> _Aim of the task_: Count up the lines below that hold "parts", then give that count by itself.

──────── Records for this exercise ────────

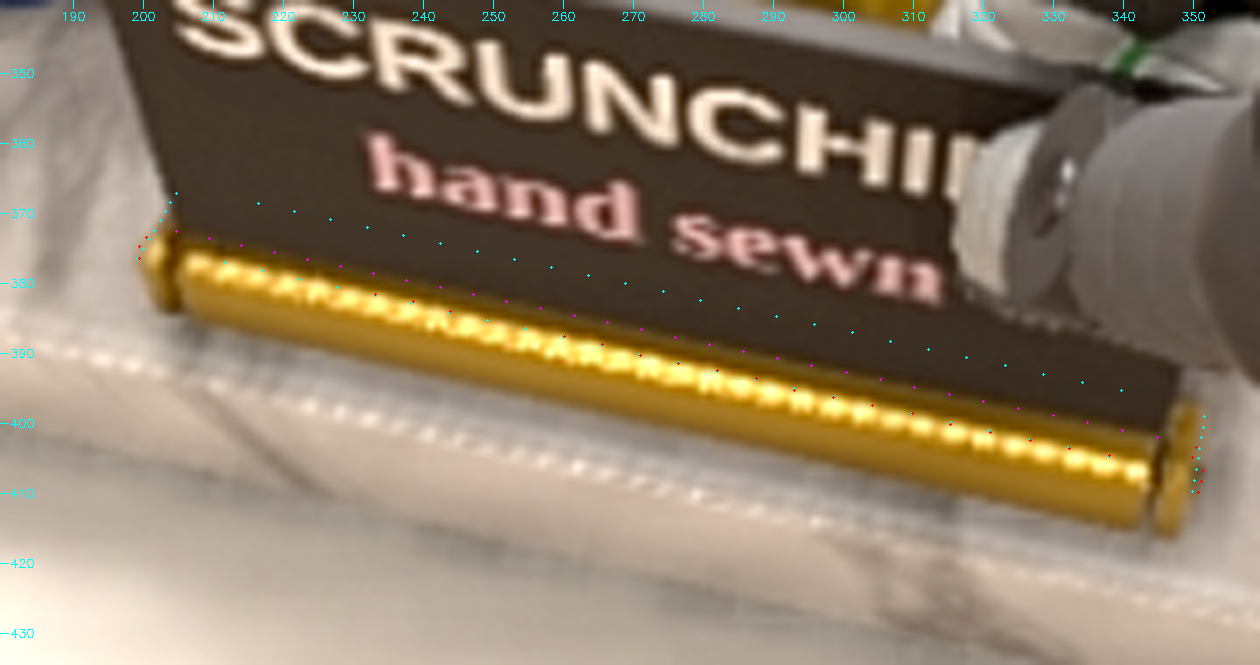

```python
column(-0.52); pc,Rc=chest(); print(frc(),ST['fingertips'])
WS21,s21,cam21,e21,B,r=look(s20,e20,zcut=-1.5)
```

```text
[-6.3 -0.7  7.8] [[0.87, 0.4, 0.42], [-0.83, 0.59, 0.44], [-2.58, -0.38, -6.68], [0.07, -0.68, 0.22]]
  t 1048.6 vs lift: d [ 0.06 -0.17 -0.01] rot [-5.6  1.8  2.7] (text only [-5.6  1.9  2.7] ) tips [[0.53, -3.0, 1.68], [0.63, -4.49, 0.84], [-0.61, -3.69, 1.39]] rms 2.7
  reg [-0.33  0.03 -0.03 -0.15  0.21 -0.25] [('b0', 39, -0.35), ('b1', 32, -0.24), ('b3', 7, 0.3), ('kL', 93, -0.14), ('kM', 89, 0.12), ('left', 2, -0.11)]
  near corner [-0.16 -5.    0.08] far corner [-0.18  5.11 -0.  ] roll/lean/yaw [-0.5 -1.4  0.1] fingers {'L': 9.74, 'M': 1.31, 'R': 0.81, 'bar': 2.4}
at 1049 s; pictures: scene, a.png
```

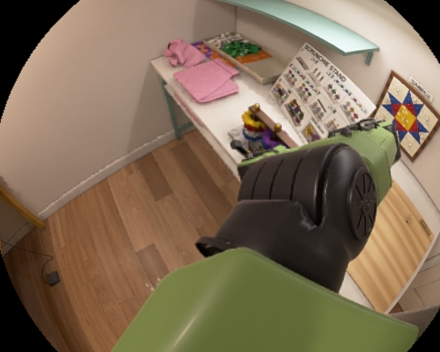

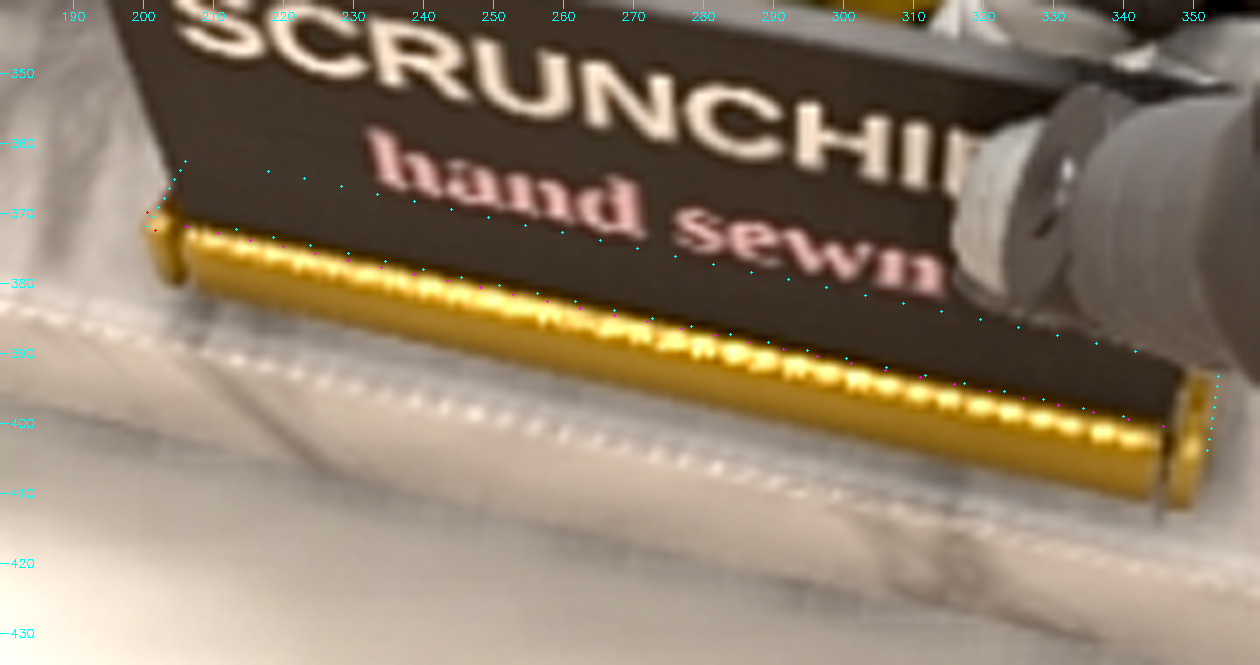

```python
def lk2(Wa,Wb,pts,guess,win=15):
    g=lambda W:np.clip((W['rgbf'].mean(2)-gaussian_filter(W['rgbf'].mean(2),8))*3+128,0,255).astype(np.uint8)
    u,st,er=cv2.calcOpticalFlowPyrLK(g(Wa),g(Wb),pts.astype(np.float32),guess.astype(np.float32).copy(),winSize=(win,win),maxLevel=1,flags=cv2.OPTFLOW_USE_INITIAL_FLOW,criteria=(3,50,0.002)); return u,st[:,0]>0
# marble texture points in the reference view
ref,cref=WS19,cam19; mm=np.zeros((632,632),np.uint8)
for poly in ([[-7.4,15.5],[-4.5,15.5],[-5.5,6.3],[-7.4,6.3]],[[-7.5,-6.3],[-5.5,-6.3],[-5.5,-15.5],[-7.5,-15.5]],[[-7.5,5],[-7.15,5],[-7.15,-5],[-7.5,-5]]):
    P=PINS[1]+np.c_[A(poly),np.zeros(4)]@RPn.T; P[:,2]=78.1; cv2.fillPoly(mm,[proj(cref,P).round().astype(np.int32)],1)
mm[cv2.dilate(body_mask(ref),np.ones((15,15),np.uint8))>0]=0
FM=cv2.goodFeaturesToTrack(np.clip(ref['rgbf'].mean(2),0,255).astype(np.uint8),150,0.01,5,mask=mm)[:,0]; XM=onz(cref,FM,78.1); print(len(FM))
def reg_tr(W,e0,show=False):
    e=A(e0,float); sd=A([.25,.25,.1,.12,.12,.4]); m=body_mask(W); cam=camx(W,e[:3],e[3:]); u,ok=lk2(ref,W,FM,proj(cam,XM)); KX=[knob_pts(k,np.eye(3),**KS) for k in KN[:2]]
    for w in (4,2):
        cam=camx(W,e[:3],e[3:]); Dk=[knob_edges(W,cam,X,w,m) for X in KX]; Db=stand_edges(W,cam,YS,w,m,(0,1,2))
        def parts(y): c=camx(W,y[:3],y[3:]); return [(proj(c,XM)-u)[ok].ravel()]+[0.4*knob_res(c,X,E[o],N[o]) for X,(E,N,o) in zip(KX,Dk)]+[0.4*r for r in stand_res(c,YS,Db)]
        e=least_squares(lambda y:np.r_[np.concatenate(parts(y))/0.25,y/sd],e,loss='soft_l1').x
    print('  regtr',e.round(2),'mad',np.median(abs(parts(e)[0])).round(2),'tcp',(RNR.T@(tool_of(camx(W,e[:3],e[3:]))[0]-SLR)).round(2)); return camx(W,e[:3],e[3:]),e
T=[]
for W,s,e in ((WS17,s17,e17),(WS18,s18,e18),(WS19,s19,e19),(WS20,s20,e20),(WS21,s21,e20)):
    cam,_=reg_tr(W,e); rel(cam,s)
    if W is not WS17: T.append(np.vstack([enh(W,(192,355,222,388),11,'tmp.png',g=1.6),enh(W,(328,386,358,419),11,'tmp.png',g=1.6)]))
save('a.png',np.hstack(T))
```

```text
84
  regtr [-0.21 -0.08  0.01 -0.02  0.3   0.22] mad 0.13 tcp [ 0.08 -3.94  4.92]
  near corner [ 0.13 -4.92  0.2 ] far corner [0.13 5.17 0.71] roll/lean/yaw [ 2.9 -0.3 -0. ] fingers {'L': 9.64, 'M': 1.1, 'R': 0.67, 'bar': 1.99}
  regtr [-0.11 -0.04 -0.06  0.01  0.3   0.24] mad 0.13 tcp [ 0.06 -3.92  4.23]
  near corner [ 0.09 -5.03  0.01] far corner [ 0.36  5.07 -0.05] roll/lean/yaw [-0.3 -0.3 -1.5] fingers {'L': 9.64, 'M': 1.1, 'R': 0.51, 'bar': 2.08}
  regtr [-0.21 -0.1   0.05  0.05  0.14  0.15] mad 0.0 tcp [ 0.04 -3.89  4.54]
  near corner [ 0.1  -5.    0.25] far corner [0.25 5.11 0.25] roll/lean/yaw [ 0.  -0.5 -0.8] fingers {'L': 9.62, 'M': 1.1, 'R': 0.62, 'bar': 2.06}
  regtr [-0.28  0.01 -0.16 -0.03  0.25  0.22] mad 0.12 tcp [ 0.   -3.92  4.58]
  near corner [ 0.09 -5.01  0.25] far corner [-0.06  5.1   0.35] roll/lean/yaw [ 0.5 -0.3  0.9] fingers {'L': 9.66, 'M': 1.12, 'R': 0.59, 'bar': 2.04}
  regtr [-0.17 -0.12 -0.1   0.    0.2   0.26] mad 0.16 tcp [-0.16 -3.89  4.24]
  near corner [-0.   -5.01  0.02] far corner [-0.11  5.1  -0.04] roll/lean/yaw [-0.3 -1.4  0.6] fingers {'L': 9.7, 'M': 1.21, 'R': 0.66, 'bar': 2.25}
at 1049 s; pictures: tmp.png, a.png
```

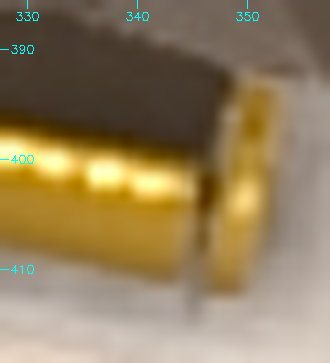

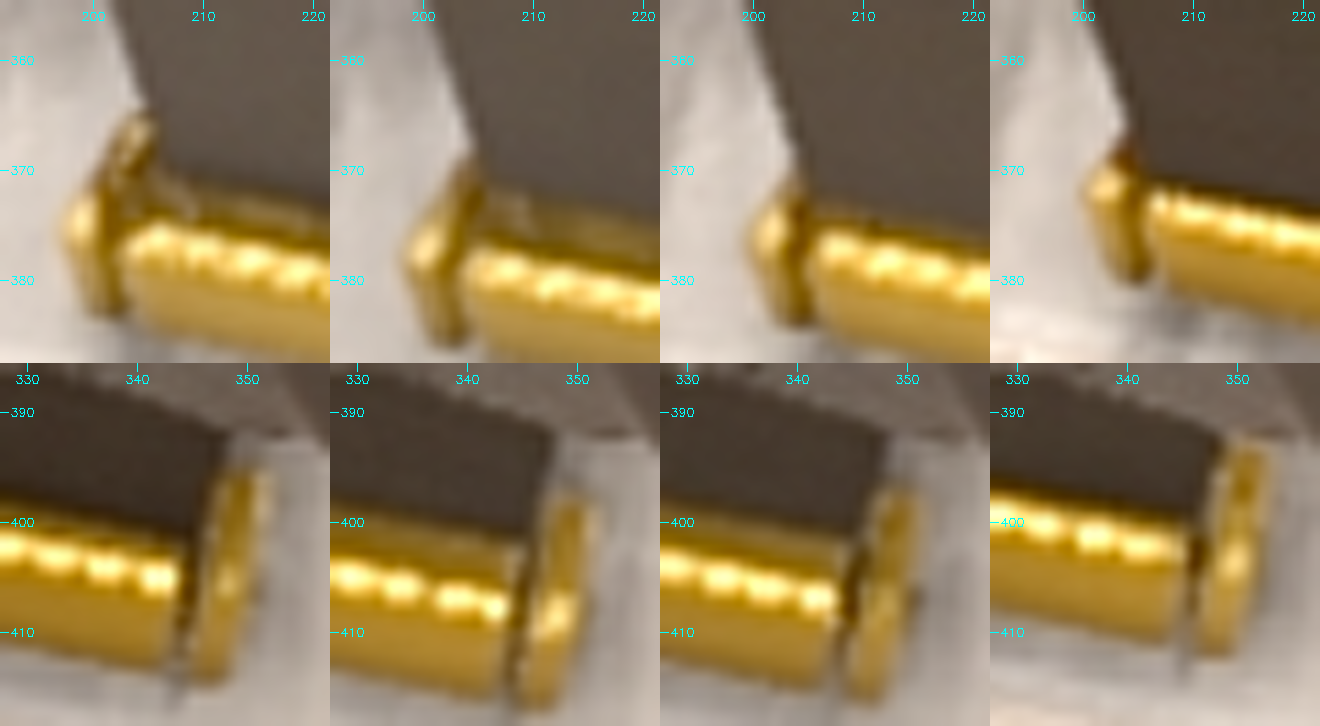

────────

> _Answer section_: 3